Tribune Co. announces restructuring, will cut nearly 700 jobs
Tribune Co., the parent of the Los Angeles Times, on Wednesday unveiled a restructuring plan that will slash nearly 700 jobs over the next year.
The 6% staff reduction will come primarily from the company’s beleaguered newspaper unit, but will largely involve operations personnel rather than reporters and editors at its eight daily papers, Peter Liguori, Tribune’s chief executive, said in an interview.
The restructuring is intended to help Tribune withstand the ongoing decline in print advertising, which traditionally has been the lifeblood of the newspaper industry.
“Over time, there will be some small reductions in editorial staff, but the majority of these reductions are going to come from non-reader-facing functions,” Liguori said. “It’s never easy to let go of our colleagues, especially in Tribune, where people have made real significant contributions. But it is critical that we recognize what is going on secularly and we position the business for the best future we can.”
The reorganization is “not by any means a Hail Mary pass,” Liguori said, stressing that the newspapers are profitable.
In the reorganization, functions that are now managed by individual papers, such as advertising and circulation, will be consolidated into single units across the company.
Tribune promoted several executives in the newspaper unit to manage the newly consolidated departments.
Bill Adee will oversee the publishing division’s digital operations. Bob Fleck, currently a senior vice president of advertising at the Chicago Tribune, will become executive vice president of advertising for the newspaper unit.

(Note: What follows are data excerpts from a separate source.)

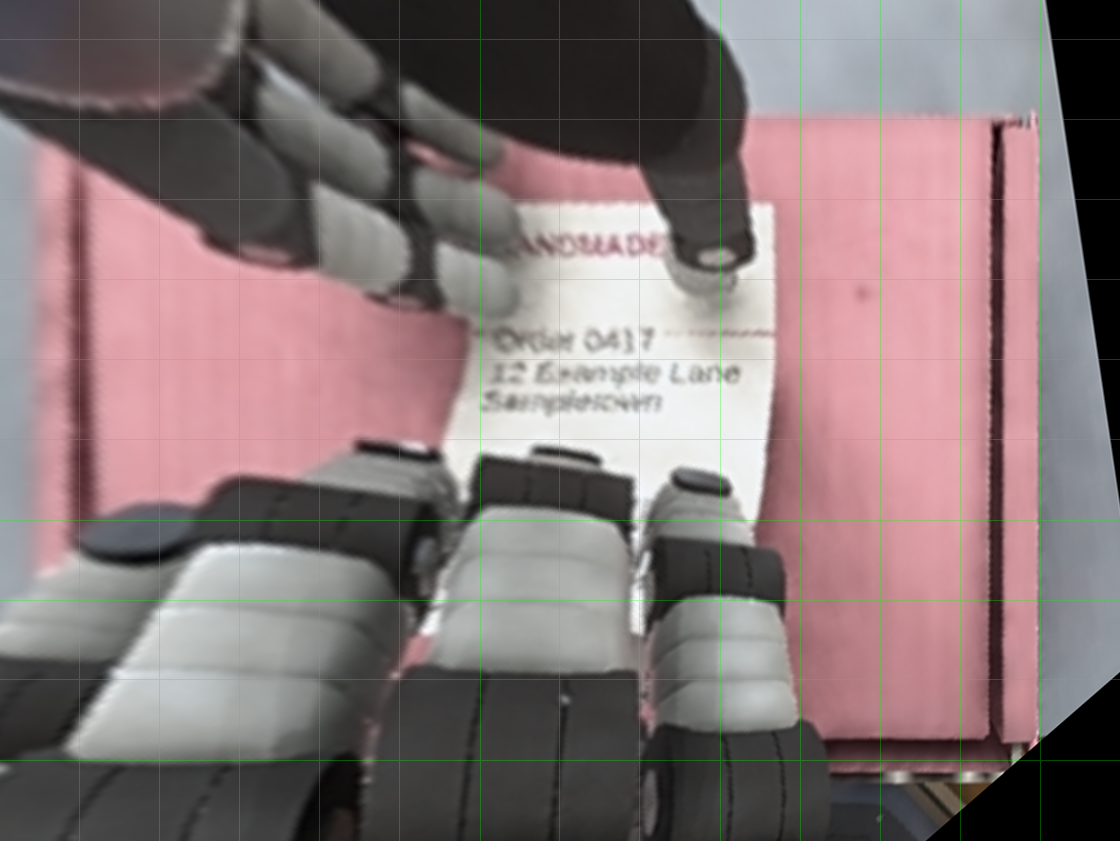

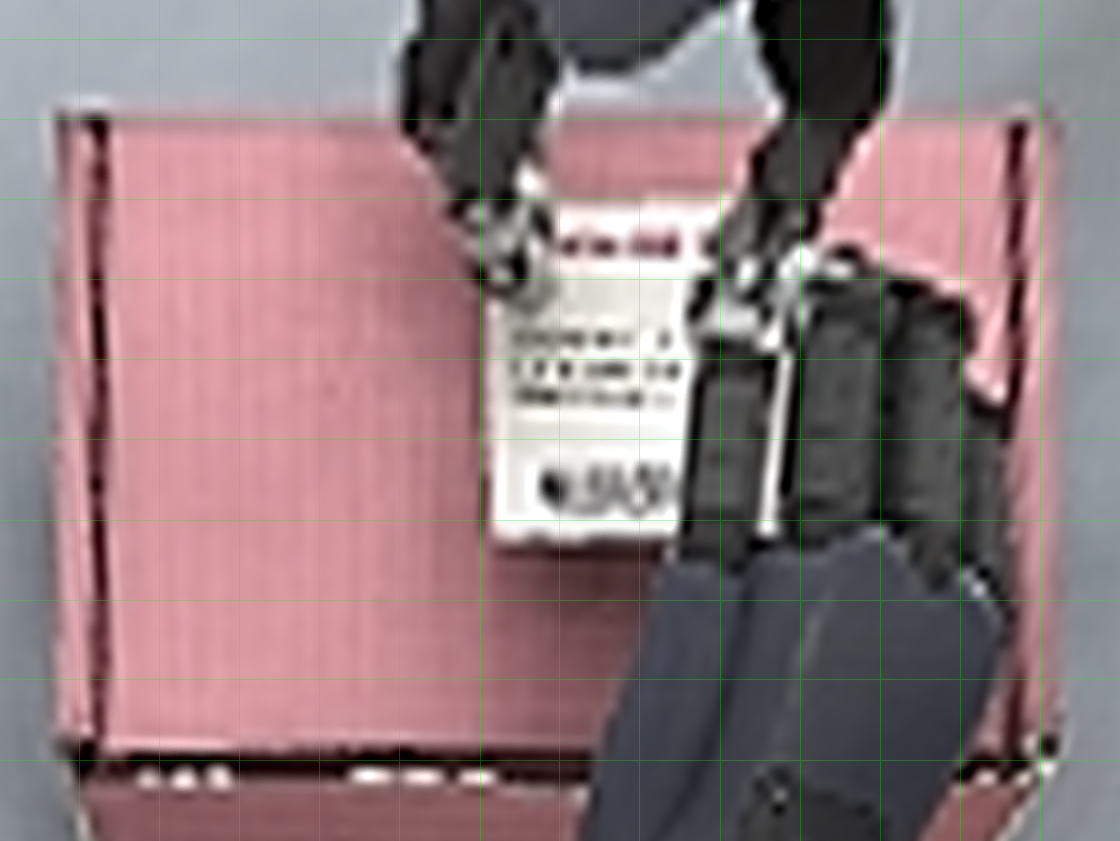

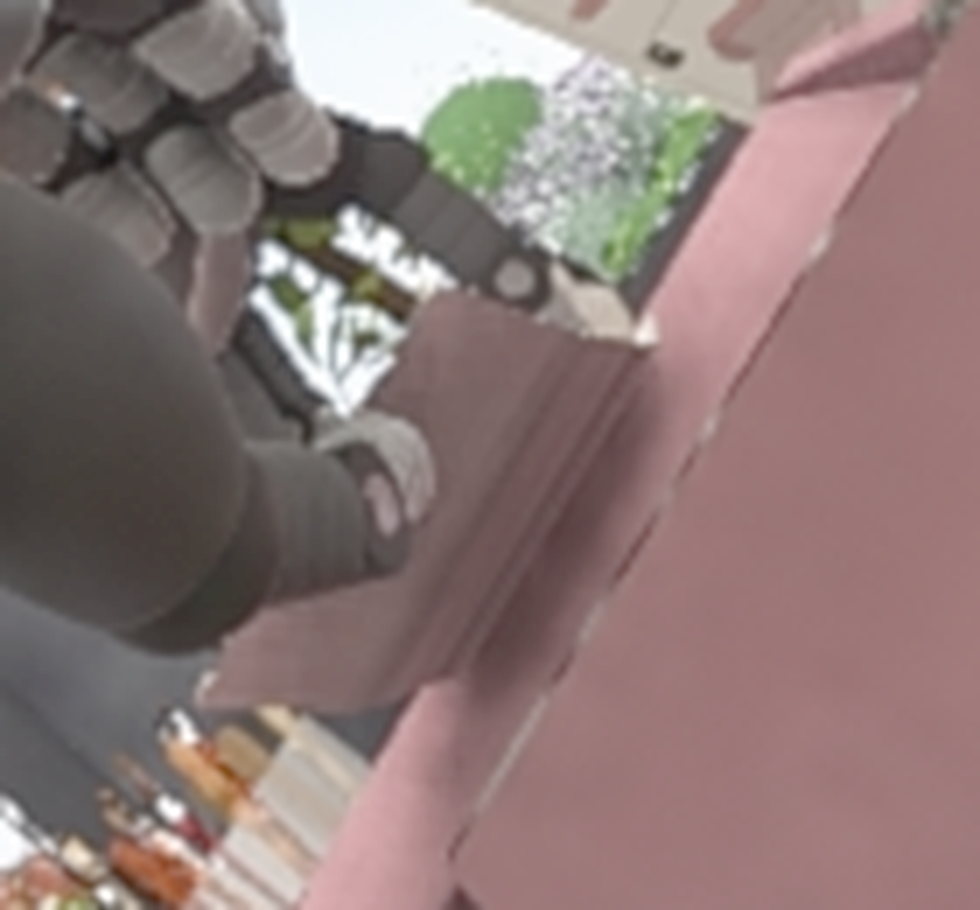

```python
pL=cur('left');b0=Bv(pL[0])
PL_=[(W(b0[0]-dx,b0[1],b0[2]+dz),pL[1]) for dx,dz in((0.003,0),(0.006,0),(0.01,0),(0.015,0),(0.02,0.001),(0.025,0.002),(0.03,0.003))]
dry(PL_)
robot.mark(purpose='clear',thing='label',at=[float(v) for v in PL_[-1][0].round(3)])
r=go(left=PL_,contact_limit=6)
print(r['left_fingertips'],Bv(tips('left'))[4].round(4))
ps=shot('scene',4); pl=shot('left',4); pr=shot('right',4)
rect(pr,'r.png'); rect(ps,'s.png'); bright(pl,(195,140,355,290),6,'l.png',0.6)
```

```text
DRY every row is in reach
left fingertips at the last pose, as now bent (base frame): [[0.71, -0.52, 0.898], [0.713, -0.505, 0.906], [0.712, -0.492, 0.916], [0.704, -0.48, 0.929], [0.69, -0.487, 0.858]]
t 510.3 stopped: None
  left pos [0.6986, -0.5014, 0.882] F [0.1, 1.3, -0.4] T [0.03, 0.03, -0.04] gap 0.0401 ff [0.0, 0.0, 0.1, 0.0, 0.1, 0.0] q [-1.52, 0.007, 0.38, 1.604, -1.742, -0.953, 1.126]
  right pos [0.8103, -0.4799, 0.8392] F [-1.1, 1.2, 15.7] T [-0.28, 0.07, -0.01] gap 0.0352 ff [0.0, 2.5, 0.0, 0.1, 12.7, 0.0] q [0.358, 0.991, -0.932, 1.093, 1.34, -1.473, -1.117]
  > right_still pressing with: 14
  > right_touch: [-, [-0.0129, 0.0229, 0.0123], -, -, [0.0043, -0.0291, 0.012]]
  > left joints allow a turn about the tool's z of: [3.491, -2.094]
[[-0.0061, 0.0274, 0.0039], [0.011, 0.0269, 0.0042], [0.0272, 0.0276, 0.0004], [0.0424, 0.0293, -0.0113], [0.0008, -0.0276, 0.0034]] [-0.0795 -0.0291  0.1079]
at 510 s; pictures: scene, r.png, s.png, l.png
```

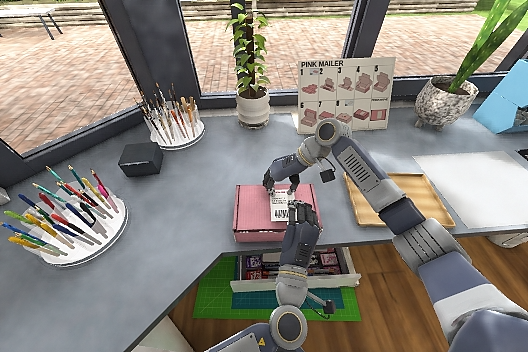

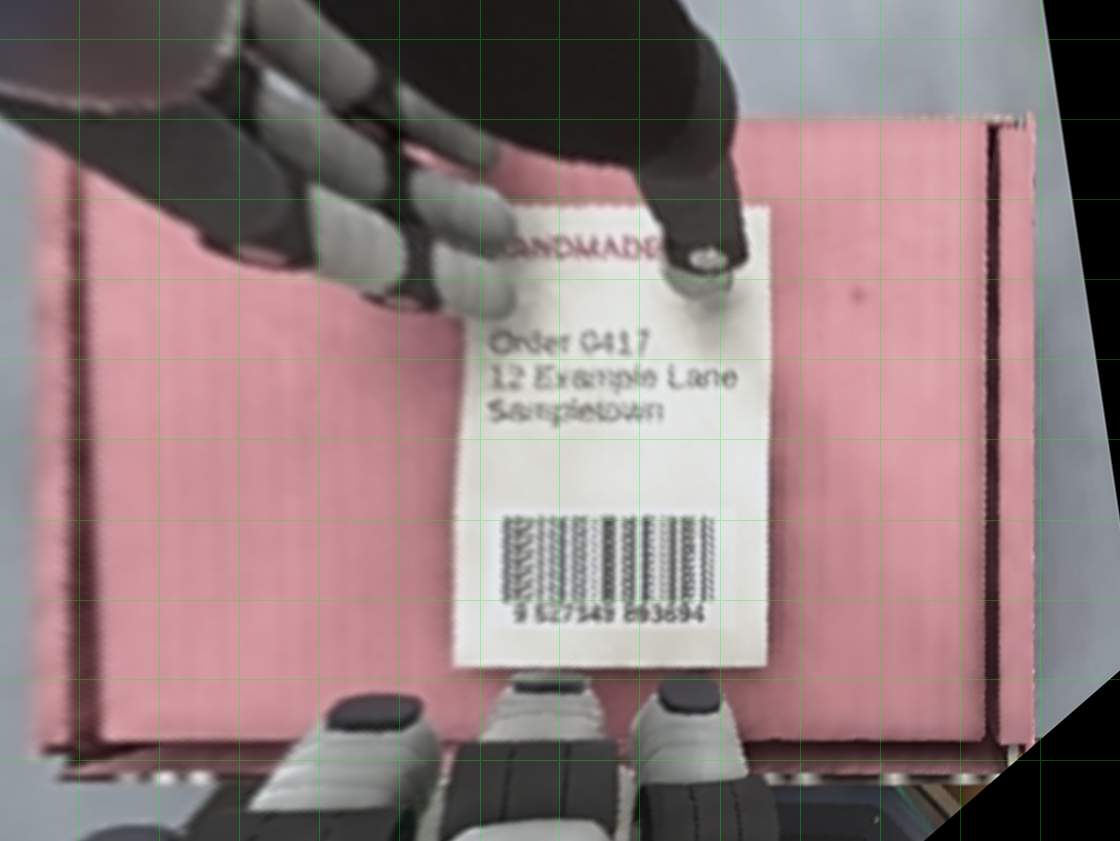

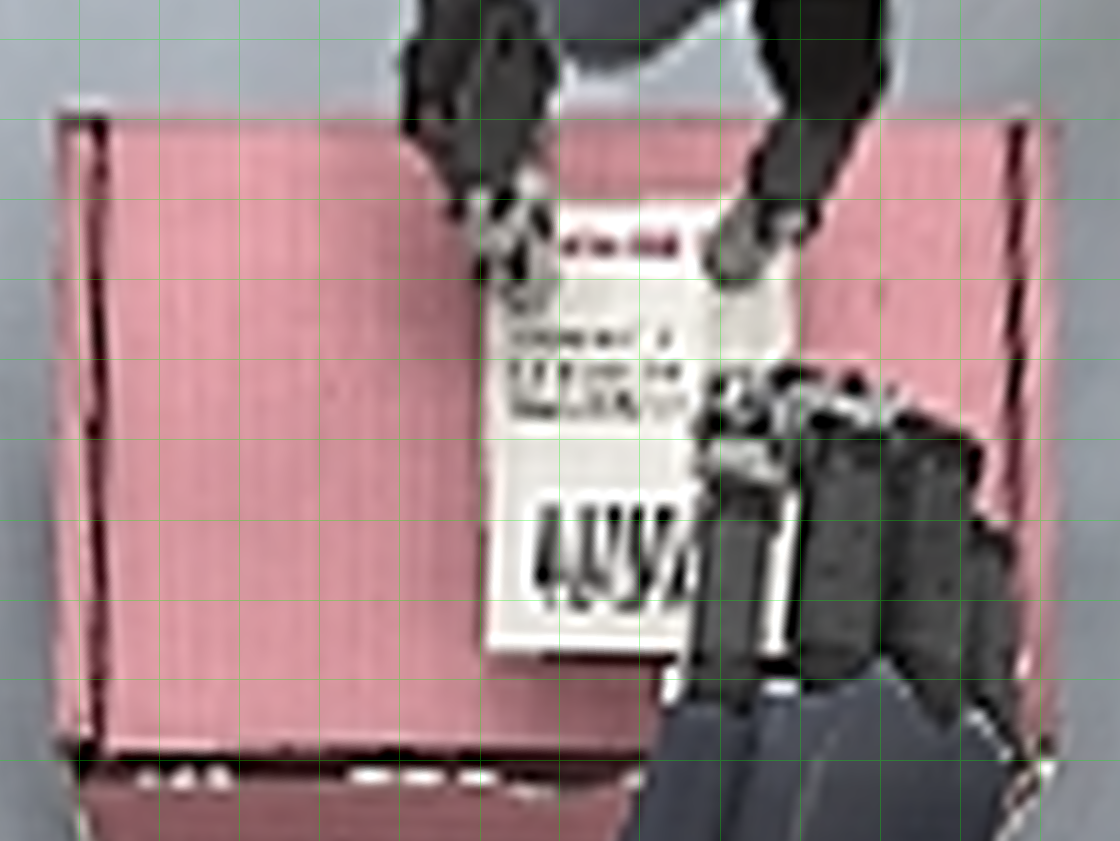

Bill Nagel, currently executive vice president of business services at The Times, will have the new role of executive vice president of marketing for the publishing unit. He will oversee all consumer marketing and circulation operations, as well as brand marketing, market research and events management.
Tribune reported a nearly $50-million profit in the third quarter, but that came largely from cost cutting amid a further erosion in newspaper advertising.
The company aggressively cut costs, with operating expenses dropping $47 million, or 7%, to $626 million. The newspaper division slashed $61 million while costs rose in other parts of the company.